Le 27 décembre de cette année, il note ces quelques lignes, qui prouvent que sa combativité et sa rage de vivre sont encore intactes :

Je ne suis pas désarmé. D’ordinaire, vivre, et surtout avoir vécu, cela refroidit. Pas moi. L’approche de la mort désintéresse. Les vieillards sentent qu’ils ne sont plus que campés. Je ne suis pas de ces doux vieillards. Je reste exaspéré et violent. Je crie et je m’indigne et je pleure. Malheur à qui fait du mal à la France ! Je ne m’apaiserai pas. Je déclare que je mourrai fanatique de ma patrie.

Hugo vivra encore presque huit ans ; sa longue vie subit un premier coup d’arrêt, brutal, le 20 juin 1883. Juliette Drouet, l’amour de sa vie, meurt à soixante-dix-sept ans. Cette fois-ci, c’est trop : le poète ne trouve plus de raison de vivre – sa volonté vacille.

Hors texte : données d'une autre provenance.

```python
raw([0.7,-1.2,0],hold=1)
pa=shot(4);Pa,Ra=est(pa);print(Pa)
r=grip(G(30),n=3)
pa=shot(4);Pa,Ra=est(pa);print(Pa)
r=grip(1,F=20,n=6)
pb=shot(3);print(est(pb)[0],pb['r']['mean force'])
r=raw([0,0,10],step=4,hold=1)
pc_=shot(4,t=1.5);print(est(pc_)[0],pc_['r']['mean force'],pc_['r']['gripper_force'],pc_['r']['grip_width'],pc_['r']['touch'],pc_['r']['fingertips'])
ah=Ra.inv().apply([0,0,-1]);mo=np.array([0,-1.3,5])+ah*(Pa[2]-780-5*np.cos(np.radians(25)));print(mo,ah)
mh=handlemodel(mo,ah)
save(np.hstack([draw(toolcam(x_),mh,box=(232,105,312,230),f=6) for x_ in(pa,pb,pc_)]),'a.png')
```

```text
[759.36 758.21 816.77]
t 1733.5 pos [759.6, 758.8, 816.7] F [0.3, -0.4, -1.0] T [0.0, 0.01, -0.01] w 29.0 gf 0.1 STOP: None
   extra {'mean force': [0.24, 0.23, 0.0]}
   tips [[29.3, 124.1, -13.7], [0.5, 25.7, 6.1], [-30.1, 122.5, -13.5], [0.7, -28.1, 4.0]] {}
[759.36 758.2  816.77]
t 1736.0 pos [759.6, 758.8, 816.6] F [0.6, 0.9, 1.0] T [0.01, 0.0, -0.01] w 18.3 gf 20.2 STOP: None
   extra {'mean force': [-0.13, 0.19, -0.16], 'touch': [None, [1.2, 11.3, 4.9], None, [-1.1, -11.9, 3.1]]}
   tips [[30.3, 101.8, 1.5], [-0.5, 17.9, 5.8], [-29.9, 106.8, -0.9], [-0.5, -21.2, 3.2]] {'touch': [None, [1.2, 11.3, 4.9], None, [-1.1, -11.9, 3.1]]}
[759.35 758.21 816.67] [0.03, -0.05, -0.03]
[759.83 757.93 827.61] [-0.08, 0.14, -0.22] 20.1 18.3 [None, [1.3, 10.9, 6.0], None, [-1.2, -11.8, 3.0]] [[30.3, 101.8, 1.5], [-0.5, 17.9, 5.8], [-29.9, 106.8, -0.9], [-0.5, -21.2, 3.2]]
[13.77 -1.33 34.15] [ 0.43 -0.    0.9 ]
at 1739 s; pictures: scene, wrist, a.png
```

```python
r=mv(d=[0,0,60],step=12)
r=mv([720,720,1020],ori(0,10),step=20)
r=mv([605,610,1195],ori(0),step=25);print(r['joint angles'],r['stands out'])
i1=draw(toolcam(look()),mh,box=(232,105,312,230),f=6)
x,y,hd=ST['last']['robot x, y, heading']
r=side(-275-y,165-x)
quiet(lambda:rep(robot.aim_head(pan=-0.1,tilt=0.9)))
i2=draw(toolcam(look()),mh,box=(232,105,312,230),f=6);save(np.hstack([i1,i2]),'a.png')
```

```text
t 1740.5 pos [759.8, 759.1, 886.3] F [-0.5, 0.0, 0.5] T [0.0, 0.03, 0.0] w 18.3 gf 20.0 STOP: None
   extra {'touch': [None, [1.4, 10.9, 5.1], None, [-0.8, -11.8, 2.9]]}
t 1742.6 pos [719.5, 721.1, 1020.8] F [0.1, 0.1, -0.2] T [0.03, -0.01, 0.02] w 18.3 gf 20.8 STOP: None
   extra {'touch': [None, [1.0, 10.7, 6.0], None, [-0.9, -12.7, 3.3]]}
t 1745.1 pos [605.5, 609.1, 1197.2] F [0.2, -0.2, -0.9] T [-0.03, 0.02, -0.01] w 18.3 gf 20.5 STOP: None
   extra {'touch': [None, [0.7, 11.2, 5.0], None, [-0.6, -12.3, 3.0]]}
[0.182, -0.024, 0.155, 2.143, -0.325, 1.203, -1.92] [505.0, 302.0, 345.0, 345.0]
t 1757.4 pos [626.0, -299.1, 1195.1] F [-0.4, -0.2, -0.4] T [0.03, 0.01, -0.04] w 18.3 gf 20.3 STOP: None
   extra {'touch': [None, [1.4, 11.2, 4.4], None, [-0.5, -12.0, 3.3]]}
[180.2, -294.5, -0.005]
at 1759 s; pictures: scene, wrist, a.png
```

Je vais bientôt te rejoindre, ma bien-aimée.

Il lui faudra quand même attendre deux ans. Le 19 mai 1885, il écrit sa dernière note : « Aimer, c’est agir. » Il s’éteint le 22 mai.

Victor Hugo a été, plus que n’importe quel autre poète de son temps, l’écrivain du peuple.

Quel lecteur que le peuple ! un esprit à élever, une conscience à éclairer, un cœur à égaler. Car le peuple fait plus que comprendre, plus que croire, plus que savoir, il aime. Il a l’amour inné et profond du beau, du vrai, du juste.